Manado, Intensnews.com – Dalam rangka pengukuhan Kepala Kantor Wilayah (Kakanwil) Kementrian Hukum dan HAM serta peresmian Pos Bantuan Hukum (Posbakum) Desa/Kelurahan dan pembukaan Pelatihan Paralegal Desa/Kelurahan se-Sulut.

Ketua Dewan Perwakilan Rakyat Daerah (DPRD) Provinsi Sulawesi Utara (Sulut), dr. Fransiskus Andi Silangen, Sp.B,KBD bersama Gubernur Sulut, Yulius Selvanus menghadiri acara pertemuan tersebut, yang dilaksanakan pada hari Kamis, (26/2/2026).

Kehadiran ketua DPRD Sulut sebagai bentuk dukungan penuh badan legislatif dalam penguatan layanan hukum yang inklusif dan merata. Kegiatan ini juga dijadikan momentum yang baik dalam memperkuat keadilan bagi masyarakat di tingkat kelurahan sampai tingkat desa.

Bertempat di Graha Gubernuran Sulut, Gubernur Sulut, Mayjen TNI (Purn) Yulius Selvanus secara resmi mengukuhkan Kepala kantor wilayah Kementerian Hukum Sulut, Hendrik Pagiling, Kamis (26/2/2026).

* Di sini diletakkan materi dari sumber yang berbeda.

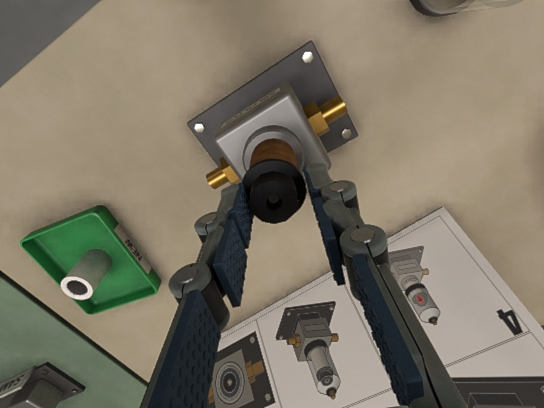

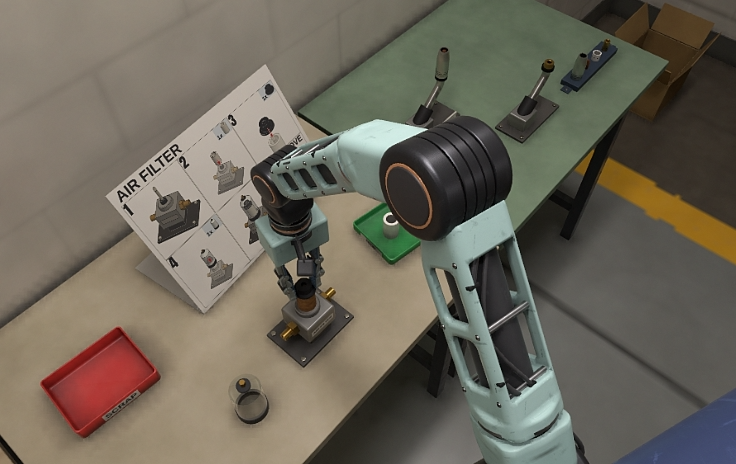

Pada kegiatan pengukuhan ini, Gubernur membacakan taklimat pengukuhan dan diikuti takzim oleh Kakanwil Kemenkumham yang baru dilantik. Yulius Selvanus dalam sambutannya mengungkapkan kebanggaannya pada Hendrik Pagiling sebagai sosok muda yang cerdas dan bersemangat yang merupakan sosok termuda di Indonesia yang memangku jabatan sebagai Kepala Kantor Wilayah (Kakanwil) Kemenkumham.

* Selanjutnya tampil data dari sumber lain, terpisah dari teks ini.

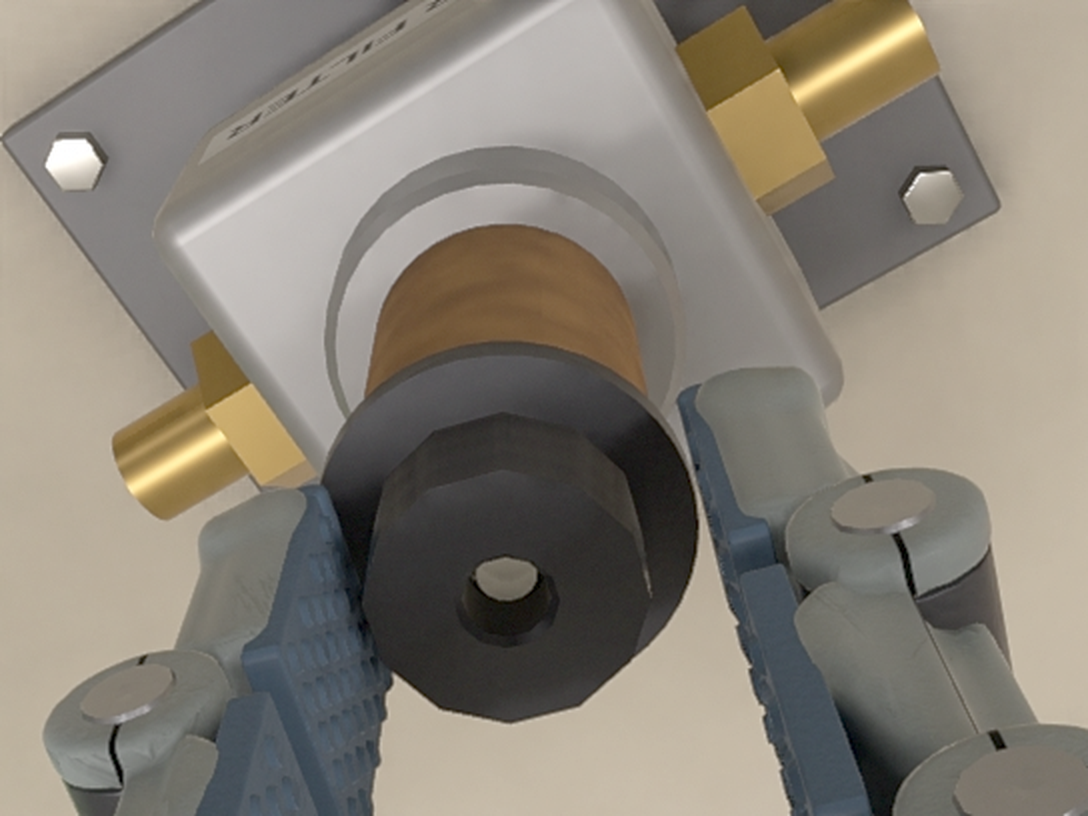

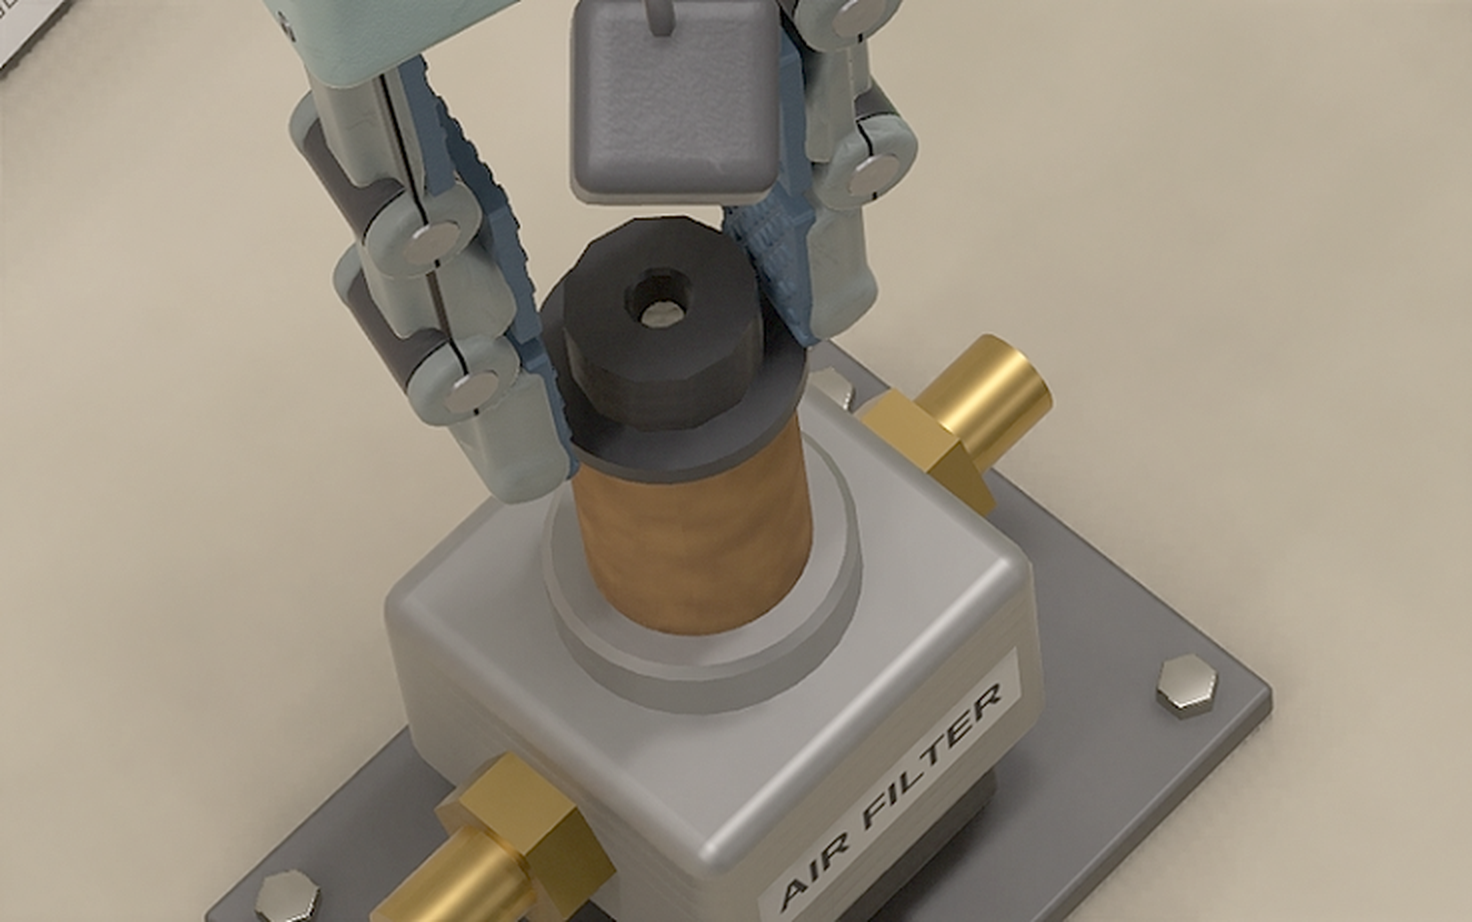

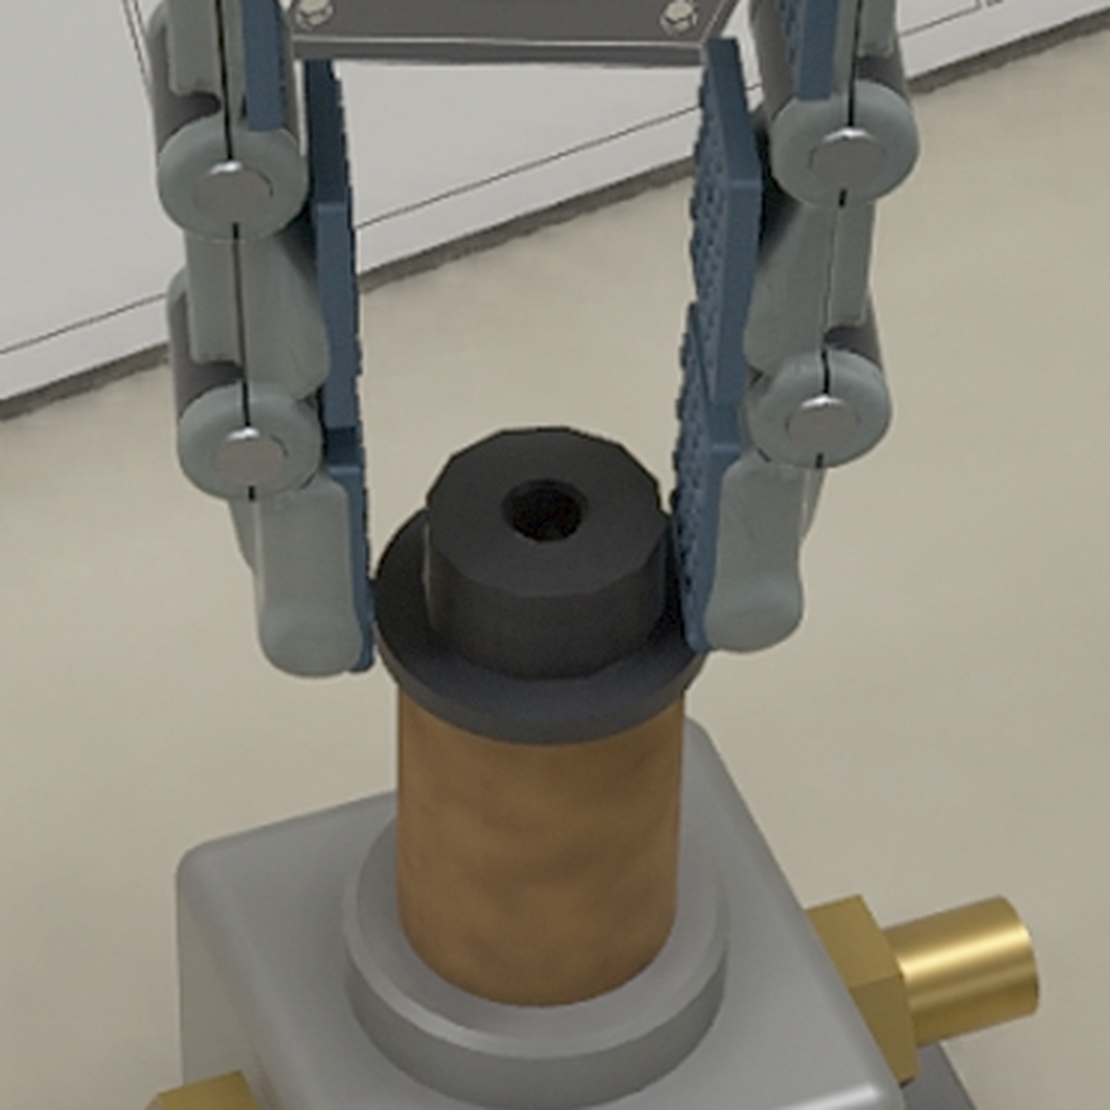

“Dia Kakanwil termuda di Indonesia, dia cakap dalam bekerja, meski belum dilantik. Salah satu karyanya adalah menyiapkan 1.839 Posbakum di desa – desa dan kelurahan – kelurahan di Sulut, ini merupakan inovasi yang luar biasa dari pak Kakanwil,” ujar Yulius Selvanus.

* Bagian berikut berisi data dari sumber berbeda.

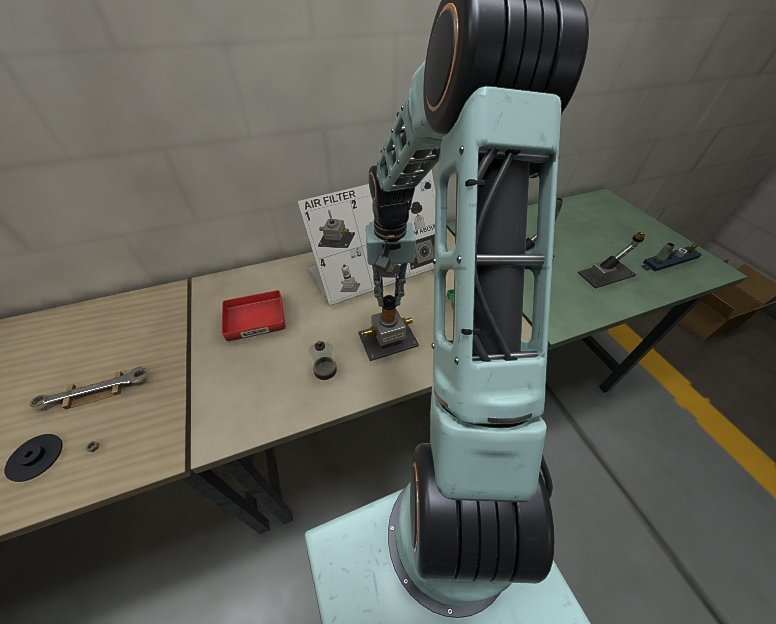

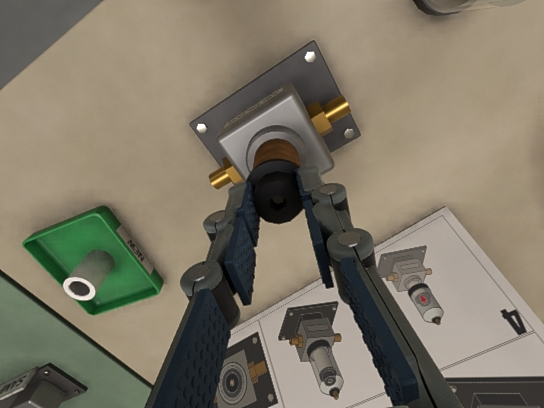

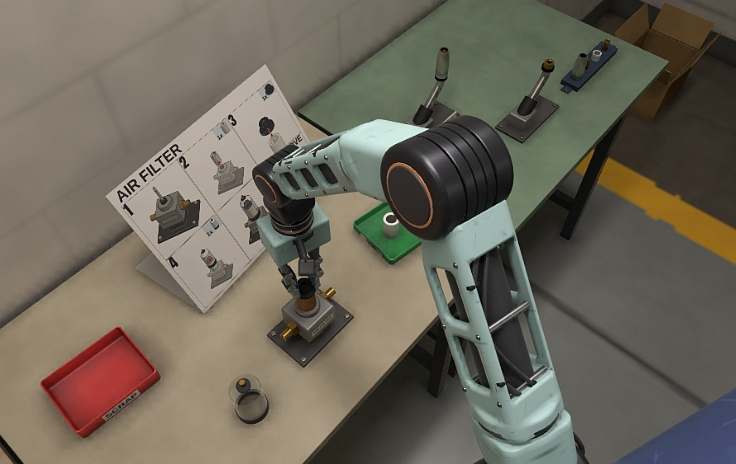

Lebih lanjut lagi, gubernur Sulut mengatakan bahwa kehadiran dari Posbakum merupakan terobosan besar yang sangat berguna bagi masyakarat dalam memberikan bantuan hukum bagi masyarakat serta menangani persoalan hukum lebih cepat dan terjangkau. Posbankum juga diharapkan mampu meningkatkan fasilitasi perencanaan dan harmonisasi peraturan perundang-undangan di tingkat provinsi maupun kabupaten/kota.
Termasuk merevitalisasi dan memperkuat pengelolaan Jaringan Dokumentasi dan Informasi Hukum (JDIH), melaksanakan analisis dan evaluasi terhadap peraturan daerah beserta tindak lanjut rekomendasinya, serta mendorong peningkatan capaian Indeks Reformasi Hukum (IRH) di kabupaten/kota se-Sulawesi Utara.
Menutup sambutannya, Gubernur Sulut Yulius Selvanus menegaskan bahwa pembangunan desa dan kelurahan tidak boleh hanya fokus pada fisik semata, tetapi juga harus dibarengi dengan penguatan kesadaran dan ketertiban hukum.
“Ketika masyarakat memahami hukum, maka potensi konflik dapat diminimalkan, pelayanan publik menjadi lebih tertib, dan pembangunan dapat berjalan lebih lancar,” tutup Yulius Selvanus.